For the foreseeable future, testing will remain the mainstay of software quality assurance and measurement in all areas of software development, including Web services and service-oriented systems. In general, however, testing Web services is much more challenging than testing normal software applications, not because they are inherently more complex, but because of the limited control and access that users of Web services have over their development and deployment. Whereas the developers of normal applications, by definition, have full control over their application until release time, and thus, can subject them to all kinds of tests in various combinations (e.g., integration testing, system testing, regression testing, acceptance testing, etc.), users of Web services can often only test them at run-time after they have already been deployed and put into service. Moreover, users of Web services often have to share access to them with other concurrent users. In order to effectively test Web services under these conditions special measures and approaches need to be taken to enhance their testability. Right from the early phases of development, the testability of services needs to be taken into account and “designed into” services. In this chapter we consider these issues and with the aid of a case study we present a methodology that can be used to enhance the testability of Web services.
TopIntroduction
Service-oriented development is based on the idea of building new software applications using software “services,” often built and deployed by third party organizations. It therefore assumes a fundamental separation of concerns between service developers, who create and offer services with no knowledge of specific applications to which they may be put, and service users, who assemble new applications which use the services available on the Internet or in a company’s Intranet.

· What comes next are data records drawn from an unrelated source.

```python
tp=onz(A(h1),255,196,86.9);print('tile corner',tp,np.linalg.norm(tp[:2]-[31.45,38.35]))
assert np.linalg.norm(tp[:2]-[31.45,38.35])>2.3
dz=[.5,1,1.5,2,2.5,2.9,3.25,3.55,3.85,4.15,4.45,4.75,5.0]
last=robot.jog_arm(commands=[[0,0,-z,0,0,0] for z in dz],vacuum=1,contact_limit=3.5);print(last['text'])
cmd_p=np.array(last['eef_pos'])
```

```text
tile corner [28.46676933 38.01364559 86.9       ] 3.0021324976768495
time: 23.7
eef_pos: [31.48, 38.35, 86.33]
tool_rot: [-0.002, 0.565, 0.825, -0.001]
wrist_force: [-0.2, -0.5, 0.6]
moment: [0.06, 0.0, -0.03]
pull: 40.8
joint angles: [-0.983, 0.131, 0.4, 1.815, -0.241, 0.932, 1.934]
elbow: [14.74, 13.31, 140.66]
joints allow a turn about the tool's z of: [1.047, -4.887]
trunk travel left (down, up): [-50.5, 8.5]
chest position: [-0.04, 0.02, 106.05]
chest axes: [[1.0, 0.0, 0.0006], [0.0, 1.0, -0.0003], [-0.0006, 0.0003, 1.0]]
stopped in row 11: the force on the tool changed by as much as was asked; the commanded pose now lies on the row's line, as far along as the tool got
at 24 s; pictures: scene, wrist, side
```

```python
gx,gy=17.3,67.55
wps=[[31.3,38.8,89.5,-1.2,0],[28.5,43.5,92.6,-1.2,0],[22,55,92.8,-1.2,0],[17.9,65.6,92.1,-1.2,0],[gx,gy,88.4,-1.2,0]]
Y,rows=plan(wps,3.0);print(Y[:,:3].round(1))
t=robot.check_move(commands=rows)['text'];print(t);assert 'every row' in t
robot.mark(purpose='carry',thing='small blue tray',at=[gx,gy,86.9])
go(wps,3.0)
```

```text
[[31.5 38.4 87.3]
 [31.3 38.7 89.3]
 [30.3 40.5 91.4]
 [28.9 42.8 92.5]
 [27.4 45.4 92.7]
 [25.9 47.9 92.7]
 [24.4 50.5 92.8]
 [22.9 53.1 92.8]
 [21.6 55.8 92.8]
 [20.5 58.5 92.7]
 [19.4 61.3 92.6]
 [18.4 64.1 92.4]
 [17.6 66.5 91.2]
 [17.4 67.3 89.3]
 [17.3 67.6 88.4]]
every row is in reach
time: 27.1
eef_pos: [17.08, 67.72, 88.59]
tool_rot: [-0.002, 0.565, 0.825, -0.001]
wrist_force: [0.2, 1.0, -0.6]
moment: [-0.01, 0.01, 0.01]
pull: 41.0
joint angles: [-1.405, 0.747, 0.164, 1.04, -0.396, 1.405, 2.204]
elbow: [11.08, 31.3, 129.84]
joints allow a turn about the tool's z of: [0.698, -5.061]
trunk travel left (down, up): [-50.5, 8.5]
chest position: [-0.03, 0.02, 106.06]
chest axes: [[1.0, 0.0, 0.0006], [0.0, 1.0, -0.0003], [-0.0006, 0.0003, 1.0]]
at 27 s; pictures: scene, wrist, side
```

Since they are themselves software applications, services are typically developed and tested using the same basic practices and techniques used to develop normal software applications, and as a result, they can be expected to exhibit the same levels and variations in quality found in the general population of software applications. However, in service-oriented development, the quality of a service-based application is not just based on the inherent quality of the services it uses, it is also dependent on whether they are used or assembled in the correct way. A system assembled from perfectly correct services may still function incorrectly if it uses the services in a different way to that intended; in other words, if the system’s understanding of its contract with a service is different to the service provider’s.
This problem exists in all component-based approaches whenever a new application is created from prefabricated parts. However, the situation is more acute in service-based development because service users have much less access to, and control over, their components than in regular component-oriented development approaches using such technologies as EJB, SPRING, or .NET. If the developers are creating all of their own components in-house, they can test larger assemblies of components while the development process is underway (integration testing). And even when some of the components are purchased from a third party, once the first version of the system has been completed they can still often test the full system under controlled conditions in the development/test environment (system testing). Finally, once a traditional component-based system has been delivered to the customer, it can be further tested in the customer’s target environment to determine whether it fulfils the customer’s needs (acceptance testing) before being made accessible to end users.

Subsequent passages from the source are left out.